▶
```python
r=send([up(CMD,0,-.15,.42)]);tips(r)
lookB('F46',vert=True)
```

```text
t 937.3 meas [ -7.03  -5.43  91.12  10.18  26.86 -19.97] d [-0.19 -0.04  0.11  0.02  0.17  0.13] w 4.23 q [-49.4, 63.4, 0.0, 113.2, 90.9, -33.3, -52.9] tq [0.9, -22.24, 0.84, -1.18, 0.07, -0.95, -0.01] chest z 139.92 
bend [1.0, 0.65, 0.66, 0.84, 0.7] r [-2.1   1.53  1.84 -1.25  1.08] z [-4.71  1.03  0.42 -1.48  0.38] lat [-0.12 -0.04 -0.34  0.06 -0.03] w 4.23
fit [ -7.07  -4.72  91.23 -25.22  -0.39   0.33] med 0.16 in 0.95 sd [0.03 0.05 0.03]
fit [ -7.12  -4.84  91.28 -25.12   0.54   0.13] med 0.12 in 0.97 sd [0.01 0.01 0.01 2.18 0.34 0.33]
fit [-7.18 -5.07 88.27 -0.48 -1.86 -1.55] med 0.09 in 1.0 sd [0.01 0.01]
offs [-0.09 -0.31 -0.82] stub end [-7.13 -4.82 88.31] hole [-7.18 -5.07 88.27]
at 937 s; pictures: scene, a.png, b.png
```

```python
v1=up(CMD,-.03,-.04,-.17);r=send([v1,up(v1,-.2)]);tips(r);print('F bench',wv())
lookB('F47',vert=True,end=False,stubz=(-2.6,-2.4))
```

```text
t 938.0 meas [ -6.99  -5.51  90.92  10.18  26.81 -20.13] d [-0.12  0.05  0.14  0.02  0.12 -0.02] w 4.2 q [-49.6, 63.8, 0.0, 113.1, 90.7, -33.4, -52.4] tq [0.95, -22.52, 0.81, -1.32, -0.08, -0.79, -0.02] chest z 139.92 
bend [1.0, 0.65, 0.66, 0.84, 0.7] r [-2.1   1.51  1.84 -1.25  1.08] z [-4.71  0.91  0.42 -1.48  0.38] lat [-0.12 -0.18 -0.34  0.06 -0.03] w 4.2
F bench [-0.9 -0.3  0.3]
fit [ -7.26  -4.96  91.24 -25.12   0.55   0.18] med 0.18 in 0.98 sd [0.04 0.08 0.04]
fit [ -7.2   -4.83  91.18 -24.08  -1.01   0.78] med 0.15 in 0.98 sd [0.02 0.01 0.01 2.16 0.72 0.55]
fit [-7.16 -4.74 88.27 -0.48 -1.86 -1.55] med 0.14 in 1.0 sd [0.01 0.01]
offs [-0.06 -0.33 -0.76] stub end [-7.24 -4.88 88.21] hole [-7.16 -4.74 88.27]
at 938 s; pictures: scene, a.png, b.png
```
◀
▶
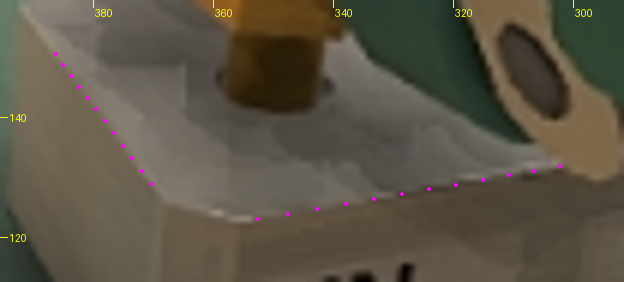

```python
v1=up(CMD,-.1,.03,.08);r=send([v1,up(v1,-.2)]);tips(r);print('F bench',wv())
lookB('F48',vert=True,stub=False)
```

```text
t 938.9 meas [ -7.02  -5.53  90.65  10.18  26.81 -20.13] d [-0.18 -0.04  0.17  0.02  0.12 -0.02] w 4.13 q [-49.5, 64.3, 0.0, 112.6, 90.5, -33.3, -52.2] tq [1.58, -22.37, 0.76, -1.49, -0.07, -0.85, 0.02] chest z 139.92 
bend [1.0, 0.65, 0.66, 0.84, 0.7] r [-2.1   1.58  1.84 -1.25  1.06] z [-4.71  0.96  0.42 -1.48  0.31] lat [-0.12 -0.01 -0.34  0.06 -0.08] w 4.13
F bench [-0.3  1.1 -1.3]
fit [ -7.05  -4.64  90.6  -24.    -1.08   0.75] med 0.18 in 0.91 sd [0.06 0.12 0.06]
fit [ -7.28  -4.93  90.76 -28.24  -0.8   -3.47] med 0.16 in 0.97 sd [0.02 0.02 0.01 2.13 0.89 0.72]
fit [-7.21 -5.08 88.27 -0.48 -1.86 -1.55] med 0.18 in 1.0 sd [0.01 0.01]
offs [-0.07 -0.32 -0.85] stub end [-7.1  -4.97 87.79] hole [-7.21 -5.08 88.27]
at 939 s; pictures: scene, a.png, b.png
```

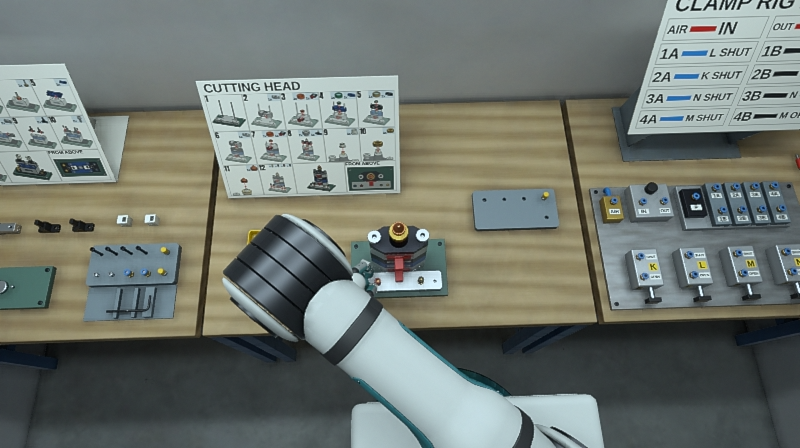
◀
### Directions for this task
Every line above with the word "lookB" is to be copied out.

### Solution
lookB('F46',vert=True)
lookB('F47',vert=True,end=False,stubz=(-2.6,-2.4))
lookB('F48',vert=True,stub=False)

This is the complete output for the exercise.